Светлый фон

Бенджи не умел слушать, хотя сам любил чесать языком. Среди своих дорого одетых, много пьющих и ни в чем не знающих меры друзей-подхалимов он был самым болтливым, и перебивать его было не принято. Наоборот, все подобострастно внимали, будто он изрекал что-то важное, хотя, как правило, Бенджи нес какую-то псевдофилософскую чушь о том, что человек человеку волк, или о тяжелом бремени отцовского наследия. Это самое наследие было его излюбленной темой. Рассуждая о куче обязательств, налагаемых на него происхождением, Бенджи был так красноречив, что некоторым и правда становилось его жаль. Некоторым, но не Тейту, потому что именно Тейт был наградой Бенджамина за его исключительные страдания. Бенджи считал эту награду справедливой. Он часто говорил о справедливости, и его верные слушатели услужливо кивали, опрокидывая в себя виски стакан за стаканом. Без алкоголя выносить разглагольствования Бенджамина даже им бывало в тягость.

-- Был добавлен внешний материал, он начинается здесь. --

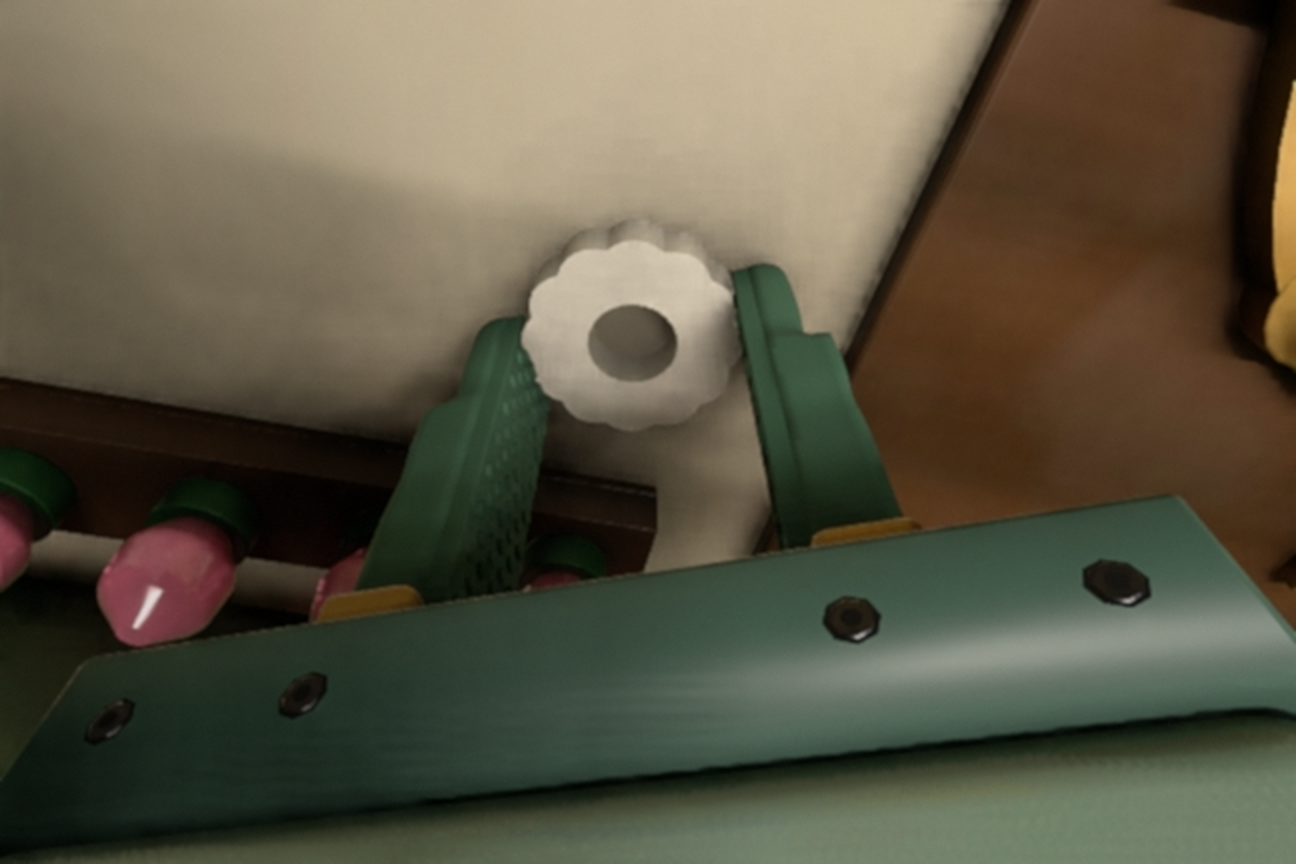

Тейт не смог бы в деталях воспроизвести те сольные выступления перед надравшейся публикой, случавшиеся в самый разгар вечеринки где-нибудь на загородной вилле у бассейна или в VIP-комнате элитного ночного клуба. Но он навсегда запомнил ощущение своей невидимости и бьющего под дых бессилия в те моменты, когда все вокруг сотрясал неестественный хохот, исторгаемый вместе с перегаром дюжиной пропитых глоток. Этот хохот, вызванный очередной неуклюжей шуткой Бенджи, заглушал грохочущую музыку и сопровождался бодрыми ударами ладоней по столешницам. Случалось даже, что кто-то хлопал по плечу Тейта, будто он был полноправным членом компании. Хотя на самом деле он был всего лишь чучелом, набитым вместо ваты их никчемными проблемами и их болью.

Тейт был неважен – это первая и главная истина, которую он усвоил в жизни. Зато он был очень удобен. Его тело всегда должно было находиться где-то поблизости, готовое к использованию в любой момент. Никем не замечаемое большую часть времени, оно оказывалось очень кстати, если Бенджи от выпитого алкоголя начинало мутить или его вдруг одолевали не до конца изжитые тоска, обида или сожаление. Когда это случалось, Бенджи не глядя нащупывал непослушной рукой загривок Тейта и не отпускал до тех пор, пока не приходил в себя. Или пока Тейту не становилось настолько плохо, что он выблевывал себе под ноги перемешавшиеся в нем собственное и чужое нутро. Иногда Бенджи решал поделиться своей игрушкой, и тогда чья-то еще рука касалась Тейта, вызывая такую сильную реакцию, что он терял сознание. Но хуже всего были не боль, не тошнота и не затуманенный рассудок, а то, что, когда его выворачивало наизнанку, никто даже не удостаивал его взглядом. Бенджамин, его девушки и друзья продолжали как ни в чем не бывало пить, вести пустые разговоры и смеяться, пока Тейт медленно сползал на пол, корчась в судорогах.